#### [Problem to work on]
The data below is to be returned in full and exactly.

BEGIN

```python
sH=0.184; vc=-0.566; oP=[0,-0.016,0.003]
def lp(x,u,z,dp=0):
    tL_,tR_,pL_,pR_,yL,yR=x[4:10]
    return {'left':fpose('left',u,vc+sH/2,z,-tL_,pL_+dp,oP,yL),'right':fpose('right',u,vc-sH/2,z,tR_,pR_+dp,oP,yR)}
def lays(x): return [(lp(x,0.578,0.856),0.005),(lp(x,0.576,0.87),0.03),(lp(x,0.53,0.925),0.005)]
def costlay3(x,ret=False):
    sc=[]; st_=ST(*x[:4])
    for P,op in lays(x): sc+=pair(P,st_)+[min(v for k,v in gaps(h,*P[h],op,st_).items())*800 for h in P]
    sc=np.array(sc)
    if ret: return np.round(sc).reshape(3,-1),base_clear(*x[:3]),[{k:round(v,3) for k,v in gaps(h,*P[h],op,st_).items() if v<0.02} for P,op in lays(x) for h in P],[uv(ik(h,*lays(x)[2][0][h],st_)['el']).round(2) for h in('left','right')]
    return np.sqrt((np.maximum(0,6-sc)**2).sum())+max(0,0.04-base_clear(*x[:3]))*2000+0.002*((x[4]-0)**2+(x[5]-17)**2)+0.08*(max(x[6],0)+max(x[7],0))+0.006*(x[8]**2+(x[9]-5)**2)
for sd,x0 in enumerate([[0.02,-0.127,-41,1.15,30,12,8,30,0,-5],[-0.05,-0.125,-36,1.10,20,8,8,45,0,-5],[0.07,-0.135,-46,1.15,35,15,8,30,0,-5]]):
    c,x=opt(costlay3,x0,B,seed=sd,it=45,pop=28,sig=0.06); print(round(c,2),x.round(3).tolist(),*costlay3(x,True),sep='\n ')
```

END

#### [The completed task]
```python
sH=0.184; vc=-0.566; oP=[0,-0.016,0.003]
def lp(x,u,z,dp=0):
    tL_,tR_,pL_,pR_,yL,yR=x[4:10]
    return {'left':fpose('left',u,vc+sH/2,z,-tL_,pL_+dp,oP,yL),'right':fpose('right',u,vc-sH/2,z,tR_,pR_+dp,oP,yR)}
def lays(x): return [(lp(x,0.578,0.856),0.005),(lp(x,0.576,0.87),0.03),(lp(x,0.53,0.925),0.005)]
def costlay3(x,ret=False):
    sc=[]; st_=ST(*x[:4])
    for P,op in lays(x): sc+=pair(P,st_)+[min(v for k,v in gaps(h,*P[h],op,st_).items())*800 for h in P]
    sc=np.array(sc)
    if ret: return np.round(sc).reshape(3,-1),base_clear(*x[:3]),[{k:round(v,3) for k,v in gaps(h,*P[h],op,st_).items() if v<0.02} for P,op in lays(x) for h in P],[uv(ik(h,*lays(x)[2][0][h],st_)['el']).round(2) for h in('left','right')]
    return np.sqrt((np.maximum(0,6-sc)**2).sum())+max(0,0.04-base_clear(*x[:3]))*2000+0.002*((x[4]-0)**2+(x[5]-17)**2)+0.08*(max(x[6],0)+max(x[7],0))+0.006*(x[8]**2+(x[9]-5)**2)
for sd,x0 in enumerate([[0.02,-0.127,-41,1.15,30,12,8,30,0,-5],[-0.05,-0.125,-36,1.10,20,8,8,45,0,-5],[0.07,-0.135,-46,1.15,35,15,8,30,0,-5]]):
    c,x=opt(costlay3,x0,B,seed=sd,it=45,pop=28,sig=0.06); print(round(c,2),x.round(3).tolist(),*costlay3(x,True),sep='\n ')
```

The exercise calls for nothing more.